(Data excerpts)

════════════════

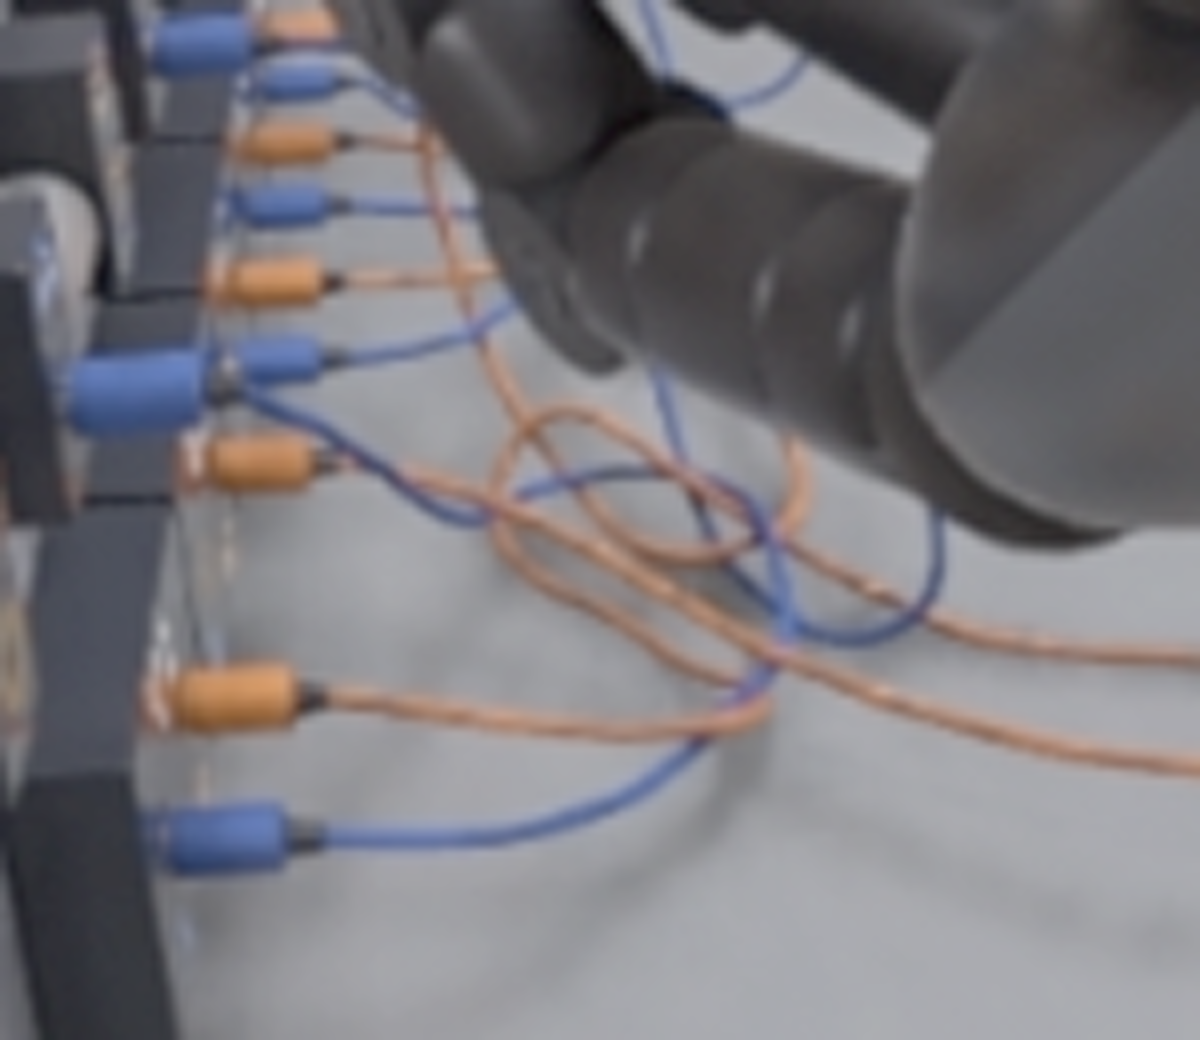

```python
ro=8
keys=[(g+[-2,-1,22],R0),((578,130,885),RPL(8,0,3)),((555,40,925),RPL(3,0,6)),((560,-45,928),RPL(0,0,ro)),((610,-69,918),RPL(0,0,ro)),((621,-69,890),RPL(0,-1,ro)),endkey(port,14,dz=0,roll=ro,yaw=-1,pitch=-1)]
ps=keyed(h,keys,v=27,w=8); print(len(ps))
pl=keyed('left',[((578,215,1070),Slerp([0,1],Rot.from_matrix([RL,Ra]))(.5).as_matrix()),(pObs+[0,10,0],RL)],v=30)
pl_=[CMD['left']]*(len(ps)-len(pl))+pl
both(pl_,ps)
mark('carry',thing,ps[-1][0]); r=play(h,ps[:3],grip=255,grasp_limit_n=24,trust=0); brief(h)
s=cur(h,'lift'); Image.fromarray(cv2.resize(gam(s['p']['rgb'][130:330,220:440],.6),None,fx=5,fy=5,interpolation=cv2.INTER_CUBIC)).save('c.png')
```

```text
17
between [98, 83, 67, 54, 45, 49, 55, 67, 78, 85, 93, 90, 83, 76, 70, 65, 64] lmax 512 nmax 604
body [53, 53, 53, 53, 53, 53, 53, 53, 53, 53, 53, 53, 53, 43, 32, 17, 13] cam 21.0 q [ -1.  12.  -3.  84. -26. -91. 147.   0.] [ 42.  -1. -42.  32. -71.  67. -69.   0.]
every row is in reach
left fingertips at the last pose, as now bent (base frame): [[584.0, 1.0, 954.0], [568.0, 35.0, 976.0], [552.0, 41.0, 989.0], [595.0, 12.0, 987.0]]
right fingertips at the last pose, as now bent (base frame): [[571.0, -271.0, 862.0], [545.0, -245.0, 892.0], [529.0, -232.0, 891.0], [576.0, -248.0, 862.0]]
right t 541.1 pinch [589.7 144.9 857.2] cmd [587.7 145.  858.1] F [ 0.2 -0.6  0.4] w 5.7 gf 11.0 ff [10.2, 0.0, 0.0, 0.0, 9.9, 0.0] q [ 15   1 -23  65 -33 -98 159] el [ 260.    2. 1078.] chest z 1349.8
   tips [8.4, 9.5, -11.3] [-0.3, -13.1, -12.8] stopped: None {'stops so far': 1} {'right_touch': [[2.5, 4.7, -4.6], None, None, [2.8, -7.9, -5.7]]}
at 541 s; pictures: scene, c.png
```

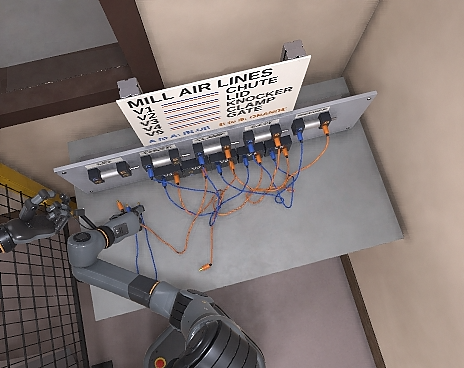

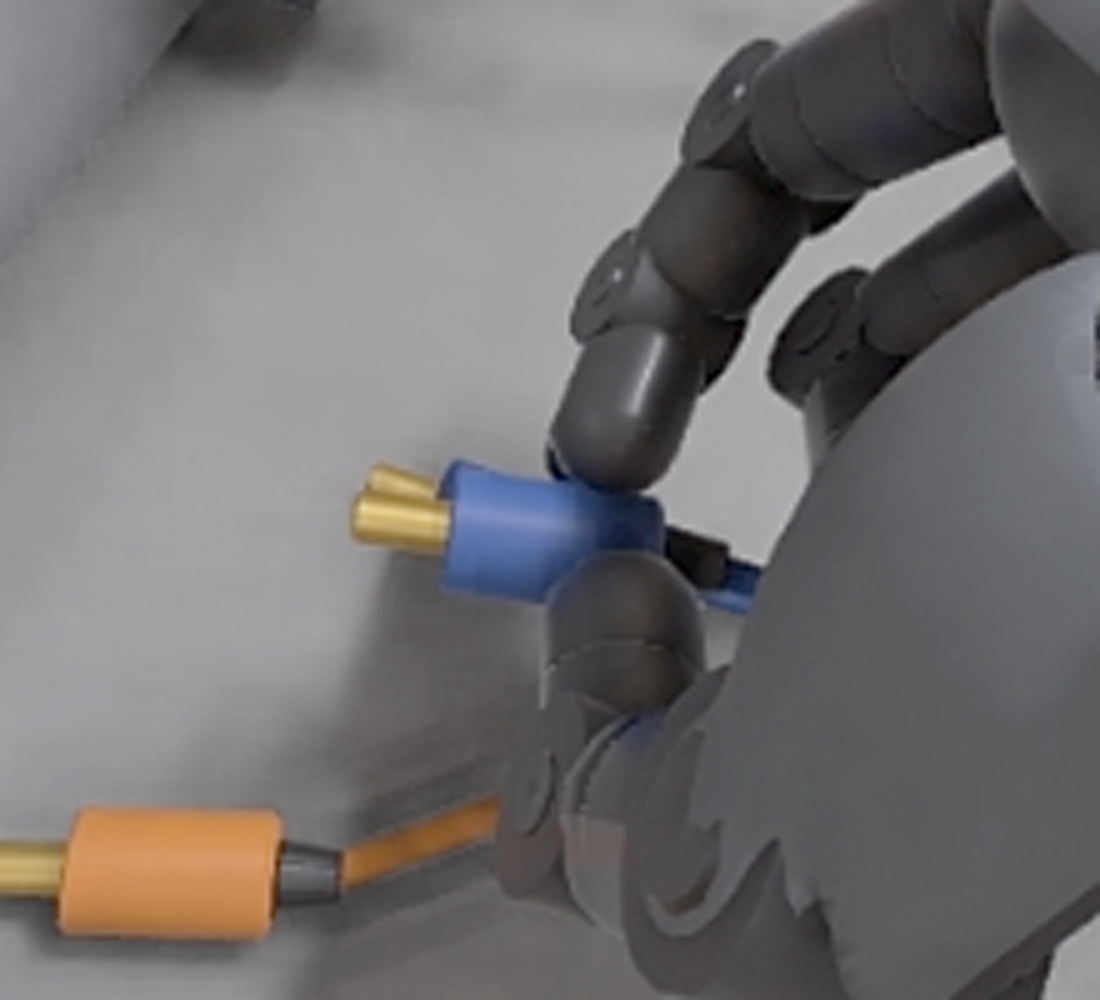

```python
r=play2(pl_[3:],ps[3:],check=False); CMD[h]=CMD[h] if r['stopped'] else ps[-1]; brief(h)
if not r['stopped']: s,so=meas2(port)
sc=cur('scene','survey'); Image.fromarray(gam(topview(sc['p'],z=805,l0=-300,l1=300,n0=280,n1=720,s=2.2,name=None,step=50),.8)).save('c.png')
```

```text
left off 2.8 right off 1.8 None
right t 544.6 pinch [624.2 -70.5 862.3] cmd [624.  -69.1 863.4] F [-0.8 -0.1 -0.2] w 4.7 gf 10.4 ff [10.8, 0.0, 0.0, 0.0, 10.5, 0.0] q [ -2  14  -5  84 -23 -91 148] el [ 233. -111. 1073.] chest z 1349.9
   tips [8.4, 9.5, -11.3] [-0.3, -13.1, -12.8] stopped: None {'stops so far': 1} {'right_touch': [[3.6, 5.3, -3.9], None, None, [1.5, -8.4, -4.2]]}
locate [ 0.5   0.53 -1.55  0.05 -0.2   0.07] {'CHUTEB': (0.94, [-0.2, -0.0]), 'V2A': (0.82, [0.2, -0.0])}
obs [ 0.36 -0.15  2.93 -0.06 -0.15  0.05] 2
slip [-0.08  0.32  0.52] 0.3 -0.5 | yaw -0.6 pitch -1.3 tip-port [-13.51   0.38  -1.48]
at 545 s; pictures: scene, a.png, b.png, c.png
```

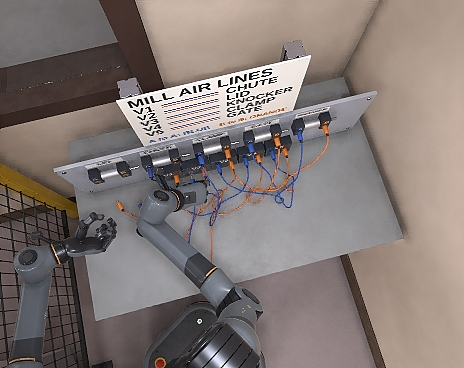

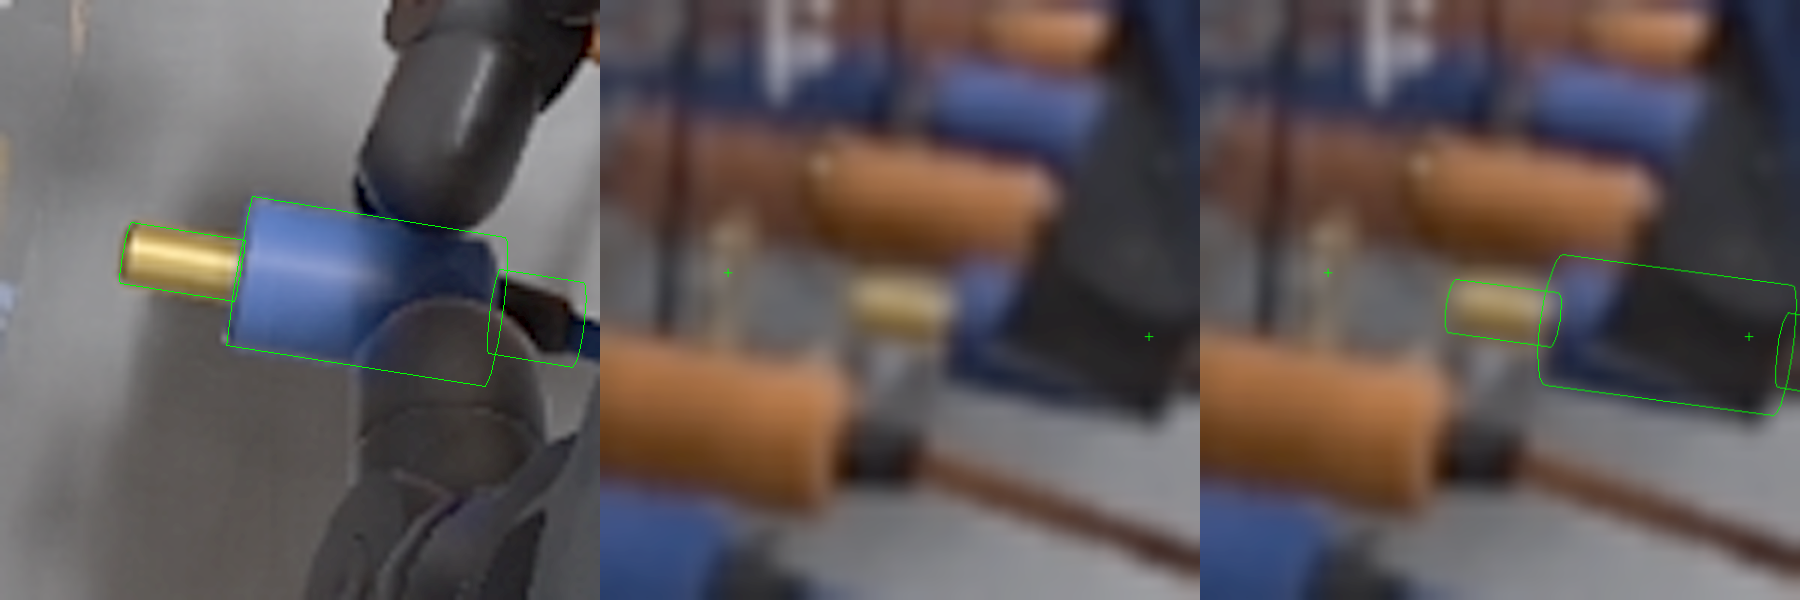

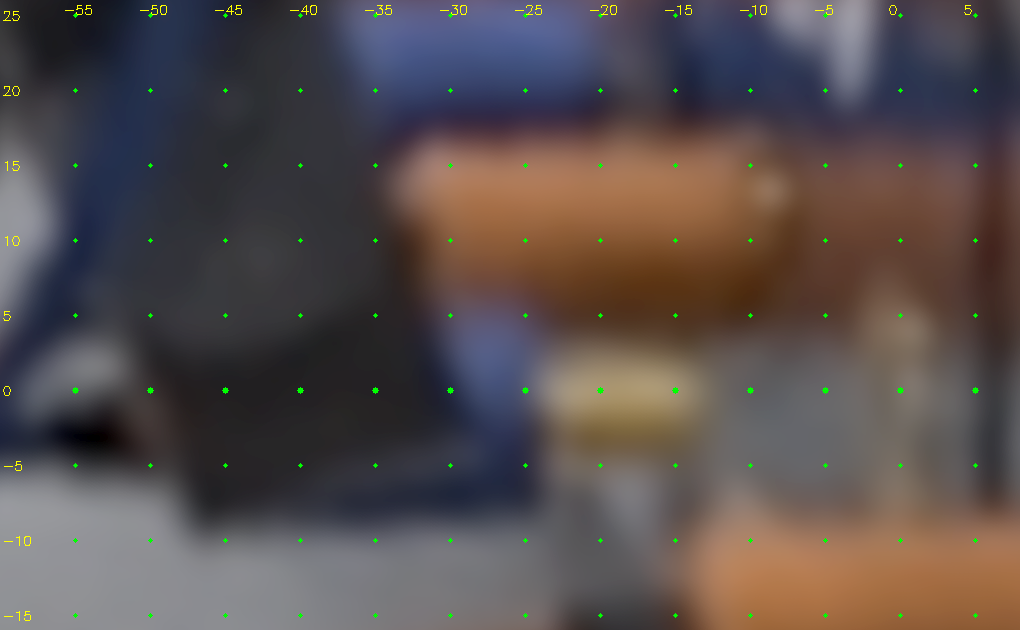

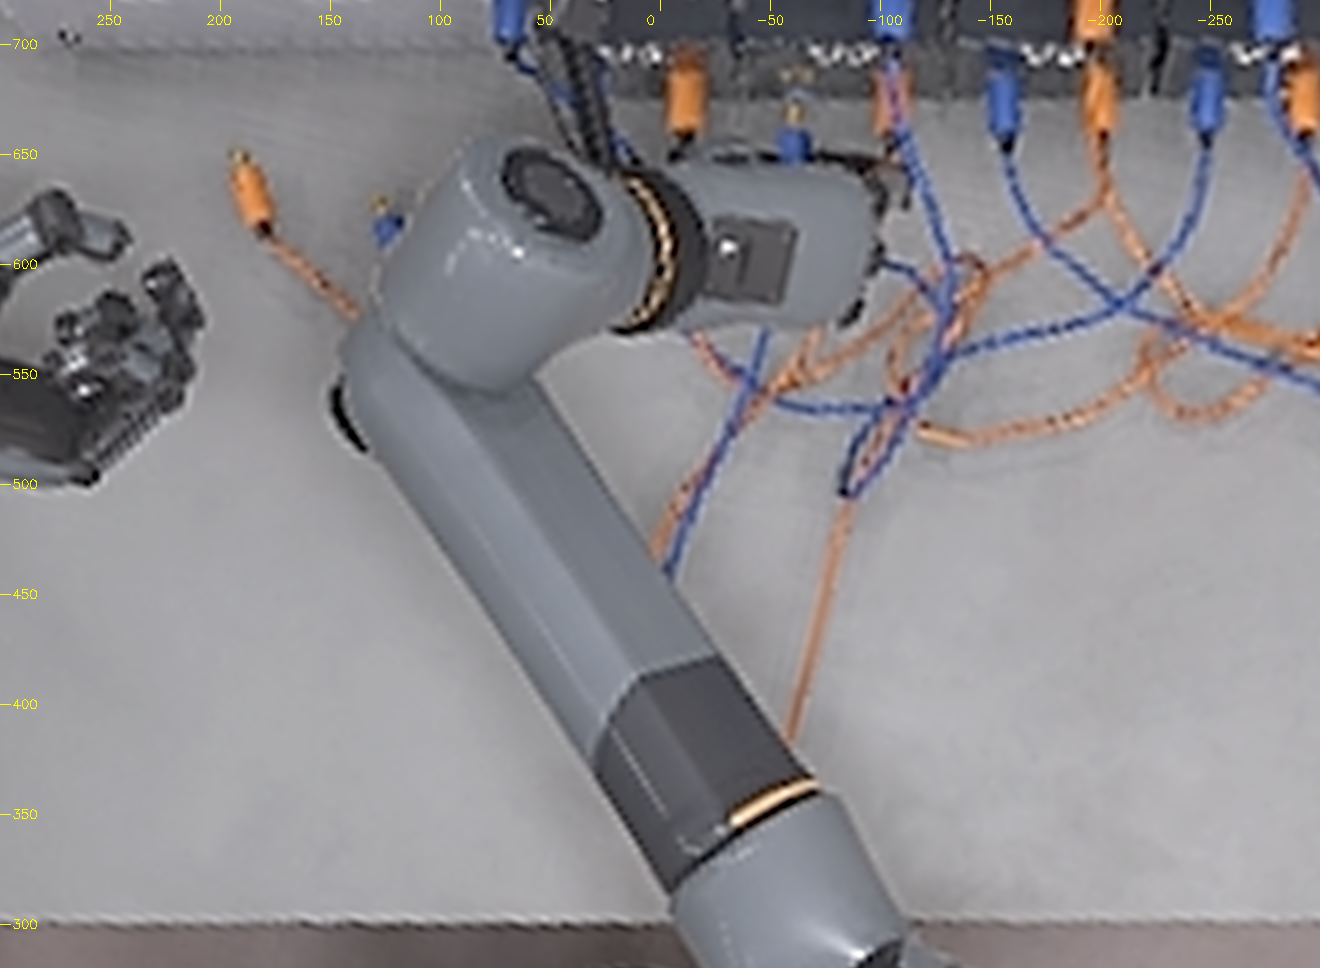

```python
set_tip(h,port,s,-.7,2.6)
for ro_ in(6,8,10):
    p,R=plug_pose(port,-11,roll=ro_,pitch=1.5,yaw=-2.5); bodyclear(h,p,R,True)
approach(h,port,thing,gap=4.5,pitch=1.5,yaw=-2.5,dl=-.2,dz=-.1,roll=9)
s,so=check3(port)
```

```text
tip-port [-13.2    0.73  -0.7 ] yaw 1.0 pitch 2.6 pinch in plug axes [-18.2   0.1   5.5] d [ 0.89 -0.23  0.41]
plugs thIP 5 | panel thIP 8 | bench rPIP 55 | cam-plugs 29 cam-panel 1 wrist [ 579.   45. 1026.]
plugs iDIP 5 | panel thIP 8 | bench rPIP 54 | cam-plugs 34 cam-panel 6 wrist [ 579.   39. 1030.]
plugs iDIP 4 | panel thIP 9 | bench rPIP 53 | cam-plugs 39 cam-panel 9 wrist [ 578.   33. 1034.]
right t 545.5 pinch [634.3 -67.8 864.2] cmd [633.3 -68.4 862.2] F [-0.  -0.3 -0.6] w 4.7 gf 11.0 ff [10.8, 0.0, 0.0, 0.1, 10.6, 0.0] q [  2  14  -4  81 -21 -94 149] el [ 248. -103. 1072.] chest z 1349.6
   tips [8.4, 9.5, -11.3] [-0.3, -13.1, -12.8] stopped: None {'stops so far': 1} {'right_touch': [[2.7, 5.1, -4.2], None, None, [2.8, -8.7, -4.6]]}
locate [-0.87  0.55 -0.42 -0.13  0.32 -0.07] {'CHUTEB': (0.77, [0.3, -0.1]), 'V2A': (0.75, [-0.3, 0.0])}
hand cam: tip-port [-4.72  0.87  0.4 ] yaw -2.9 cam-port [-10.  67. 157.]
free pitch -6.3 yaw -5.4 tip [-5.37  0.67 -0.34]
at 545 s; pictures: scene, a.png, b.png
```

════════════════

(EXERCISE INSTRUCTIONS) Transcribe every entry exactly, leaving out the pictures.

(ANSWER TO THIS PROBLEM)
```python
ro=8
keys=[(g+[-2,-1,22],R0),((578,130,885),RPL(8,0,3)),((555,40,925),RPL(3,0,6)),((560,-45,928),RPL(0,0,ro)),((610,-69,918),RPL(0,0,ro)),((621,-69,890),RPL(0,-1,ro)),endkey(port,14,dz=0,roll=ro,yaw=-1,pitch=-1)]
ps=keyed(h,keys,v=27,w=8); print(len(ps))
pl=keyed('left',[((578,215,1070),Slerp([0,1],Rot.from_matrix([RL,Ra]))(.5).as_matrix()),(pObs+[0,10,0],RL)],v=30)
pl_=[CMD['left']]*(len(ps)-len(pl))+pl
both(pl_,ps)
mark('carry',thing,ps[-1][0]); r=play(h,ps[:3],grip=255,grasp_limit_n=24,trust=0); brief(h)
s=cur(h,'lift'); Image.fromarray(cv2.resize(gam(s['p']['rgb'][130:330,220:440],.6),None,fx=5,fy=5,interpolation=cv2.INTER_CUBIC)).save('c.png')
```

```text
17
between [98, 83, 67, 54, 45, 49, 55, 67, 78, 85, 93, 90, 83, 76, 70, 65, 64] lmax 512 nmax 604
body [53, 53, 53, 53, 53, 53, 53, 53, 53, 53, 53, 53, 53, 43, 32, 17, 13] cam 21.0 q [ -1.  12.  -3.  84. -26. -91. 147.   0.] [ 42.  -1. -42.  32. -71.  67. -69.   0.]
every row is in reach
left fingertips at the last pose, as now bent (base frame): [[584.0, 1.0, 954.0], [568.0, 35.0, 976.0], [552.0, 41.0, 989.0], [595.0, 12.0, 987.0]]
right fingertips at the last pose, as now bent (base frame): [[571.0, -271.0, 862.0], [545.0, -245.0, 892.0], [529.0, -232.0, 891.0], [576.0, -248.0, 862.0]]
right t 541.1 pinch [589.7 144.9 857.2] cmd [587.7 145.  858.1] F [ 0.2 -0.6  0.4] w 5.7 gf 11.0 ff [10.2, 0.0, 0.0, 0.0, 9.9, 0.0] q [ 15   1 -23  65 -33 -98 159] el [ 260.    2. 1078.] chest z 1349.8
   tips [8.4, 9.5, -11.3] [-0.3, -13.1, -12.8] stopped: None {'stops so far': 1} {'right_touch': [[2.5, 4.7, -4.6], None, None, [2.8, -7.9, -5.7]]}
at 541 s; pictures: scene, c.png
```



```python
r=play2(pl_[3:],ps[3:],check=False); CMD[h]=CMD[h] if r['stopped'] else ps[-1]; brief(h)
if not r['stopped']: s,so=meas2(port)
sc=cur('scene','survey'); Image.fromarray(gam(topview(sc['p'],z=805,l0=-300,l1=300,n0=280,n1=720,s=2.2,name=None,step=50),.8)).save('c.png')
```

```text
left off 2.8 right off 1.8 None
right t 544.6 pinch [624.2 -70.5 862.3] cmd [624.  -69.1 863.4] F [-0.8 -0.1 -0.2] w 4.7 gf 10.4 ff [10.8, 0.0, 0.0, 0.0, 10.5, 0.0] q [ -2  14  -5  84 -23 -91 148] el [ 233. -111. 1073.] chest z 1349.9
   tips [8.4, 9.5, -11.3] [-0.3, -13.1, -12.8] stopped: None {'stops so far': 1} {'right_touch': [[3.6, 5.3, -3.9], None, None, [1.5, -8.4, -4.2]]}
locate [ 0.5   0.53 -1.55  0.05 -0.2   0.07] {'CHUTEB': (0.94, [-0.2, -0.0]), 'V2A': (0.82, [0.2, -0.0])}
obs [ 0.36 -0.15  2.93 -0.06 -0.15  0.05] 2
slip [-0.08  0.32  0.52] 0.3 -0.5 | yaw -0.6 pitch -1.3 tip-port [-13.51   0.38  -1.48]
at 545 s; pictures: scene, a.png, b.png, c.png
```





```python
set_tip(h,port,s,-.7,2.6)
for ro_ in(6,8,10):
    p,R=plug_pose(port,-11,roll=ro_,pitch=1.5,yaw=-2.5); bodyclear(h,p,R,True)
approach(h,port,thing,gap=4.5,pitch=1.5,yaw=-2.5,dl=-.2,dz=-.1,roll=9)
s,so=check3(port)
```

```text
tip-port [-13.2    0.73  -0.7 ] yaw 1.0 pitch 2.6 pinch in plug axes [-18.2   0.1   5.5] d [ 0.89 -0.23  0.41]
plugs thIP 5 | panel thIP 8 | bench rPIP 55 | cam-plugs 29 cam-panel 1 wrist [ 579.   45. 1026.]
plugs iDIP 5 | panel thIP 8 | bench rPIP 54 | cam-plugs 34 cam-panel 6 wrist [ 579.   39. 1030.]
plugs iDIP 4 | panel thIP 9 | bench rPIP 53 | cam-plugs 39 cam-panel 9 wrist [ 578.   33. 1034.]
right t 545.5 pinch [634.3 -67.8 864.2] cmd [633.3 -68.4 862.2] F [-0.  -0.3 -0.6] w 4.7 gf 11.0 ff [10.8, 0.0, 0.0, 0.1, 10.6, 0.0] q [  2  14  -4  81 -21 -94 149] el [ 248. -103. 1072.] chest z 1349.6
   tips [8.4, 9.5, -11.3] [-0.3, -13.1, -12.8] stopped: None {'stops so far': 1} {'right_touch': [[2.7, 5.1, -4.2], None, None, [2.8, -8.7, -4.6]]}
locate [-0.87  0.55 -0.42 -0.13  0.32 -0.07] {'CHUTEB': (0.77, [0.3, -0.1]), 'V2A': (0.75, [-0.3, 0.0])}
hand cam: tip-port [-4.72  0.87  0.4 ] yaw -2.9 cam-port [-10.  67. 157.]
free pitch -6.3 yaw -5.4 tip [-5.37  0.67 -0.34]
at 545 s; pictures: scene, a.png, b.png
```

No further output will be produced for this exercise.